GEORGE Z. SINGAL, District Judge.

Before the Court is the Government’s Motion for Summary Judgment (Docket # 20). On February 22, 2010, the United States Magistrate Judge filed his Recommended Decision (Docket # 33). The Government filed its Objection to the Recommended Decision (Docket # 34) on March 8, 2010. For reasons set forth below and based on the Court’s own de novo review, the Court ADOPTS IN PART and RE *7 JECTS IN PART the Recommended Decision and GRANTS the Government’s Motion for Summary Judgment (Docket # 15) in a judgment amount equal to the full amount sought by the Government.

I. LEGAL STANDARD

Generally, a party is entitled to summary judgment if, on the record before the Court, it appears “that there is no genuine issue as to any material fact and that the moving party is entitled to judgment as a matter of law.” Fed.R.Civ.P. 56(c). An issue is “genuine” if “the evidence is such that a reasonable jury could return a verdict for the nonmoving party.” Anderson v. Liberty Lobby, Inc., 477 U.S. 242, 248, 106 S.Ct. 2505, 91 L.Ed.2d 202 (1986). A “material fact” is one that has “the potential to affect the outcome of the suit under the applicable law.” Nereida-Gonzalez v. Tirado-Delgado, 990 F.2d 701, 703 (1st Cir.1993).
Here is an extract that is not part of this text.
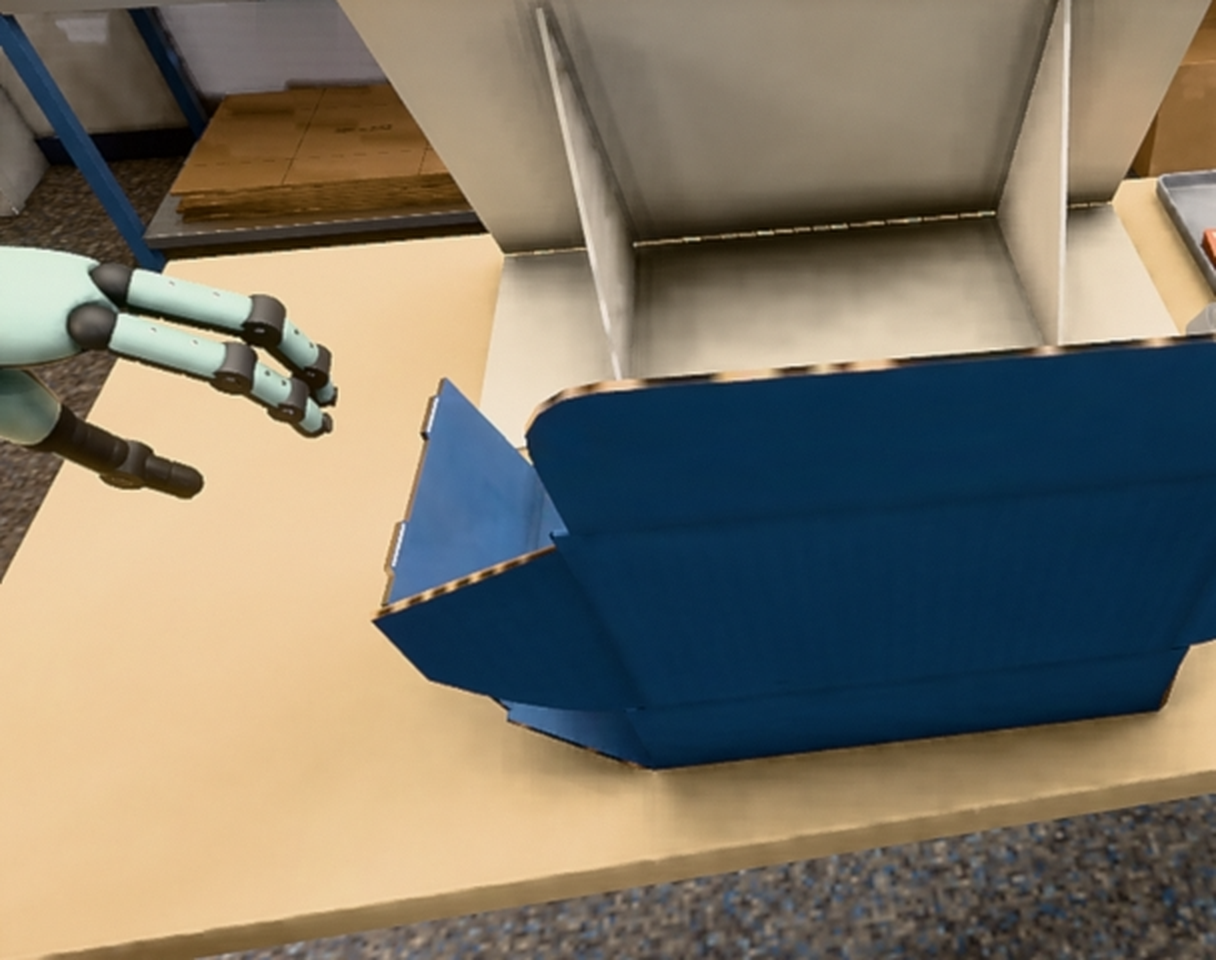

The party moving for summary judgment must demonstrate an absence of evidence to support the nonmoving party’s case or defense. Celotex Corp. v. Catrett, 477 U.S. 317, 325, 106 S.Ct. 2548, 91 L.Ed.2d 265 (1986). In determining whether this burden is met, the Court must view the record in the light most favorable to the nonmoving party and give that party the benefit of all reasonable inferences in its favor. Santoni v. Potter, 369 F.3d 594, 598 (1st Cir.2004). Once the moving party has made a preliminary showing that no genuine issue of material fact exists, the nonmoving party must “produce specific facts, in suitable evidentiary form, to establish the presence of a trial-worthy issue.” Triangle Trading Co. v. Robroy Indus., Inc., 200 F.3d 1, 2 (1st Cir.1999) (citation and internal punctuation omitted); Fed.R.Civ.P. 56(e). “As to any essential factual element of its claim on which the nonmovant would bear the burden of proof at trial, its failure to come forward -with sufficient evidence to generate a trial-worthy issue warrants summary judgment to the moving party.” In re Spigel, 260 F.3d 27, 31 (1st Cir.2001) (citation and internal punctuation omitted).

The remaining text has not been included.